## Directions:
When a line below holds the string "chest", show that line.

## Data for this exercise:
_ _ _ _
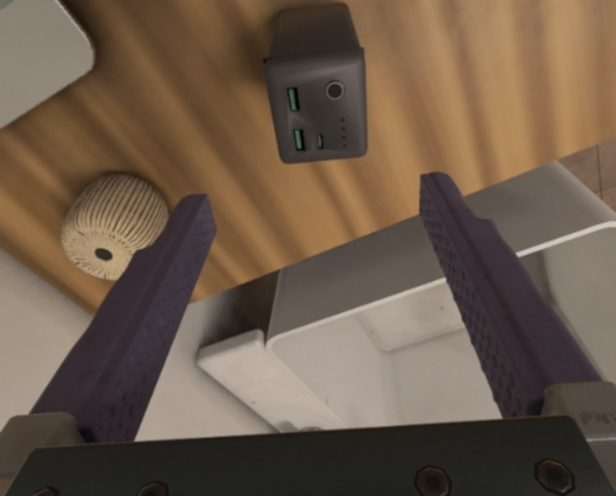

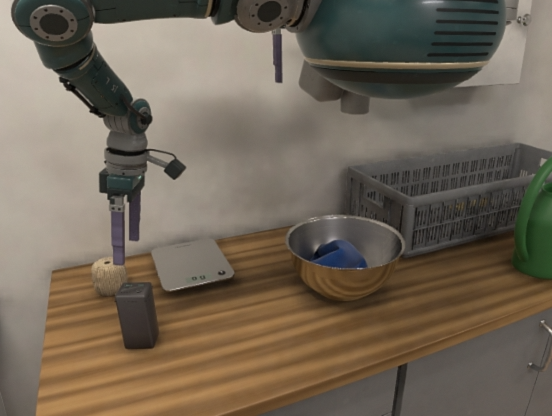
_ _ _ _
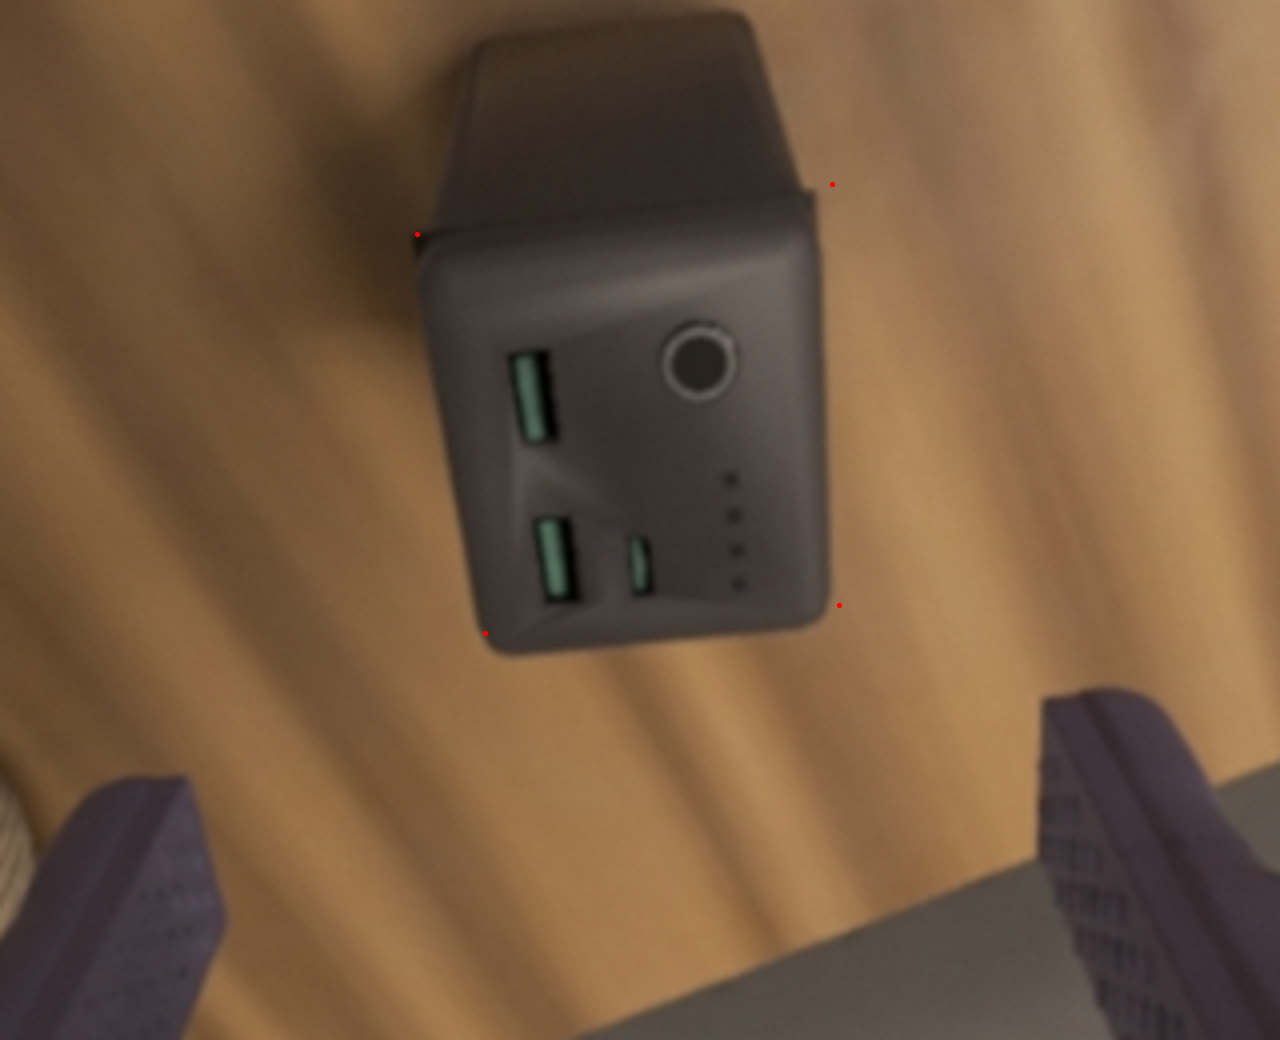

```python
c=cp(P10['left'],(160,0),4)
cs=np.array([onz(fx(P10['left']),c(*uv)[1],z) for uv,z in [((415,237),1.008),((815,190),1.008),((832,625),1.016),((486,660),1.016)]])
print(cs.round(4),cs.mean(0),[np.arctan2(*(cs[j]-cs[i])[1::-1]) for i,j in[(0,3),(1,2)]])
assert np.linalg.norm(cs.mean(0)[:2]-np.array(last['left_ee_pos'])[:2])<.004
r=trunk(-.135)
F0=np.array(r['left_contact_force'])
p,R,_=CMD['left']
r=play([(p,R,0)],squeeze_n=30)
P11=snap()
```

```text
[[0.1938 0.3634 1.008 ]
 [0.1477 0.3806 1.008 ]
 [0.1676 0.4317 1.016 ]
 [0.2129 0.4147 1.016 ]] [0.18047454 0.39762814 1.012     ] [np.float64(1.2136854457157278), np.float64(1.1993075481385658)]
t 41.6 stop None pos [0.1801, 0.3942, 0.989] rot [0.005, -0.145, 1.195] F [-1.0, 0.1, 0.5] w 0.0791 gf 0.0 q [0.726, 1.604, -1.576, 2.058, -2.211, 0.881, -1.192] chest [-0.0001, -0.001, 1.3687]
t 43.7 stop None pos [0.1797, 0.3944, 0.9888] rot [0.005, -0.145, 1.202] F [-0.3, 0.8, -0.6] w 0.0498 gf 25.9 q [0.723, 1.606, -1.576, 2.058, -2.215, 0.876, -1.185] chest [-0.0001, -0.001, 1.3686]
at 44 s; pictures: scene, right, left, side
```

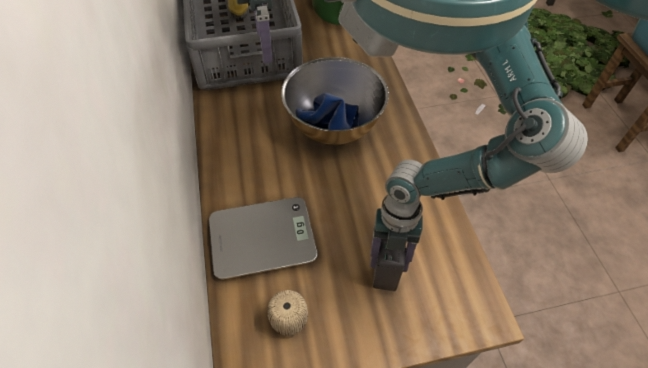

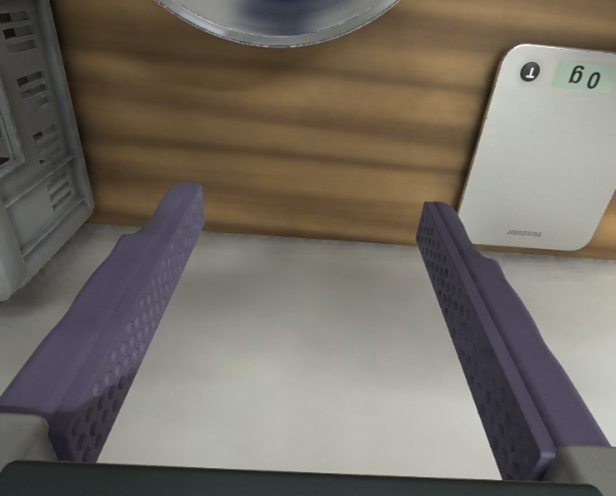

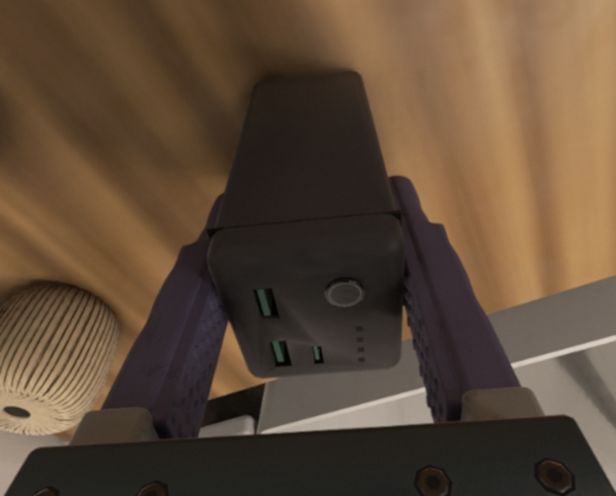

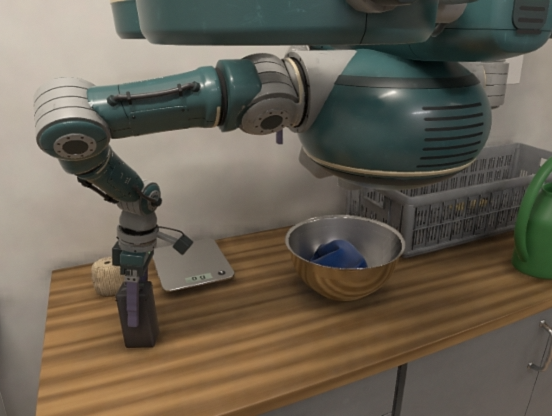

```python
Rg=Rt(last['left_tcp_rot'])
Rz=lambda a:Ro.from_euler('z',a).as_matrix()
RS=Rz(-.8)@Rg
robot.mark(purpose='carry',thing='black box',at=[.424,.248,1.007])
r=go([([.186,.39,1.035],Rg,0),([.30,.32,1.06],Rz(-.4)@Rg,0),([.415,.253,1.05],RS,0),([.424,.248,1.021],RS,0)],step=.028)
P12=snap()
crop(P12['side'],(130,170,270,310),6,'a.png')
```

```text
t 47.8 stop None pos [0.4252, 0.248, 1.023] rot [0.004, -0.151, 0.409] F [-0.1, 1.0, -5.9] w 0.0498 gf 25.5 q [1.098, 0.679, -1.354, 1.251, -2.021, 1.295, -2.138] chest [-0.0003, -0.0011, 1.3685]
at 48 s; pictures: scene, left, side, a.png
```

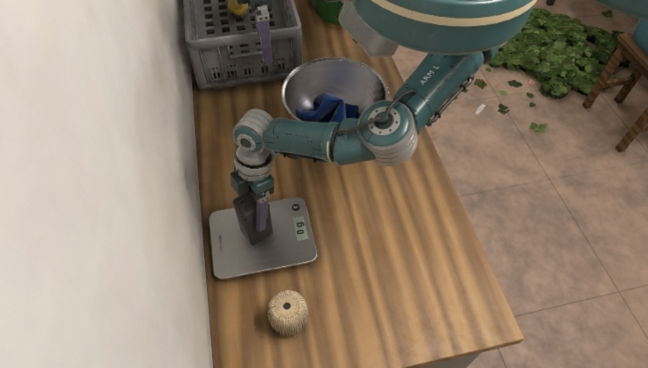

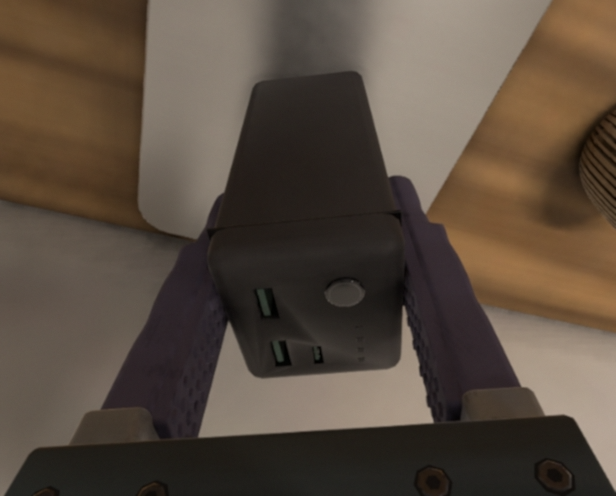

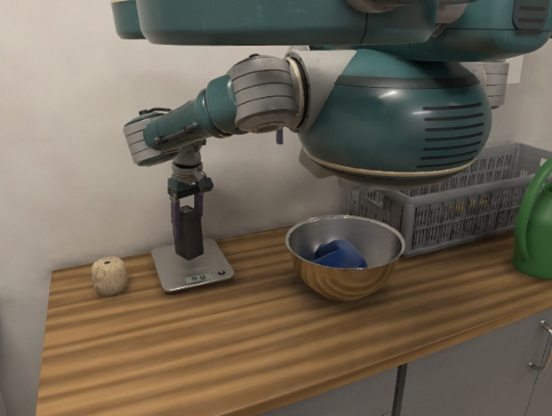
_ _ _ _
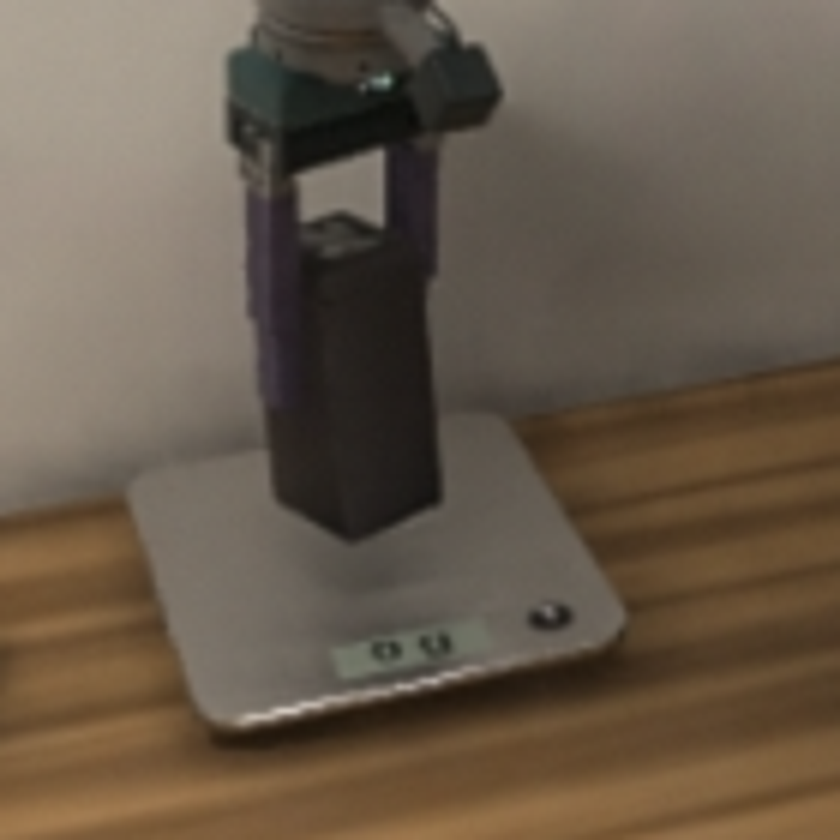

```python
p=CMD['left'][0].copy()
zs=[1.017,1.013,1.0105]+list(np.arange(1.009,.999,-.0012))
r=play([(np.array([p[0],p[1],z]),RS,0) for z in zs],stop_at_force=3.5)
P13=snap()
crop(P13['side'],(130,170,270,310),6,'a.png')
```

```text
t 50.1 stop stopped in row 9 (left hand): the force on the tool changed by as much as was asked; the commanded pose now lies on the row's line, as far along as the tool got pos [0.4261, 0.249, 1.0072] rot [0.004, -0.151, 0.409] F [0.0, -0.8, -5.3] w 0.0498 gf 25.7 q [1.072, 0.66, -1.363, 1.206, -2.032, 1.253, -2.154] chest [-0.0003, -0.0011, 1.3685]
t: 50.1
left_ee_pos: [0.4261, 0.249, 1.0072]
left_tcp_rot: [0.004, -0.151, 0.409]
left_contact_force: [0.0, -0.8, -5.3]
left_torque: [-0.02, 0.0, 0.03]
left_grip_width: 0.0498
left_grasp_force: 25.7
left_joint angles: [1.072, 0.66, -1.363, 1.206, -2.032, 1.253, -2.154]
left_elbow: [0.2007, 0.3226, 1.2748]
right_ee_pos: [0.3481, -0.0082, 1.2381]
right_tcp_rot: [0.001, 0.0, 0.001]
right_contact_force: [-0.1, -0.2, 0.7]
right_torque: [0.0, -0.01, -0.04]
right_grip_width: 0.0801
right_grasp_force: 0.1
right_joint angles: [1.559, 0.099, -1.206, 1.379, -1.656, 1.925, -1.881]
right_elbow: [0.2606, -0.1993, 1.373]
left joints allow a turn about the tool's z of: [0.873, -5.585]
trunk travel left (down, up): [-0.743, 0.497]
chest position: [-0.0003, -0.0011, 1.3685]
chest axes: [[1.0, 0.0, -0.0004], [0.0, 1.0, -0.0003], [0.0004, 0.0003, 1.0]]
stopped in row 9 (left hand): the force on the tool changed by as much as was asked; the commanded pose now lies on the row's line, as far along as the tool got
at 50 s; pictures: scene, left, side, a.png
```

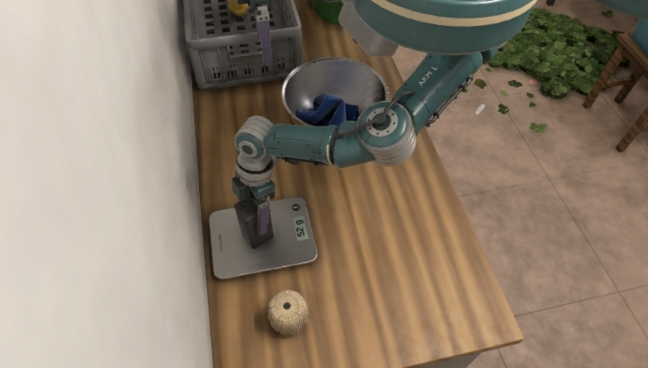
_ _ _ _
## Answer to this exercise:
t 41.6 stop None pos [0.1801, 0.3942, 0.989] rot [0.005, -0.145, 1.195] F [-1.0, 0.1, 0.5] w 0.0791 gf 0.0 q [0.726, 1.604, -1.576, 2.058, -2.211, 0.881, -1.192] chest [-0.0001, -0.001, 1.3687]
t 43.7 stop None pos [0.1797, 0.3944, 0.9888] rot [0.005, -0.145, 1.202] F [-0.3, 0.8, -0.6] w 0.0498 gf 25.9 q [0.723, 1.606, -1.576, 2.058, -2.215, 0.876, -1.185] chest [-0.0001, -0.001, 1.3686]
t 47.8 stop None pos [0.4252, 0.248, 1.023] rot [0.004, -0.151, 0.409] F [-0.1, 1.0, -5.9] w 0.0498 gf 25.5 q [1.098, 0.679, -1.354, 1.251, -2.021, 1.295, -2.138] chest [-0.0003, -0.0011, 1.3685]
t 50.1 stop stopped in row 9 (left hand): the force on the tool changed by as much as was asked; the commanded pose now lies on the row's line, as far along as the tool got pos [0.4261, 0.249, 1.0072] rot [0.004, -0.151, 0.409] F [0.0, -0.8, -5.3] w 0.0498 gf 25.7 q [1.072, 0.66, -1.363, 1.206, -2.032, 1.253, -2.154] chest [-0.0003, -0.0011, 1.3685]
chest position: [-0.0003, -0.0011, 1.3685]
chest axes: [[1.0, 0.0, -0.0004], [0.0, 1.0, -0.0003], [0.0004, 0.0003, 1.0]]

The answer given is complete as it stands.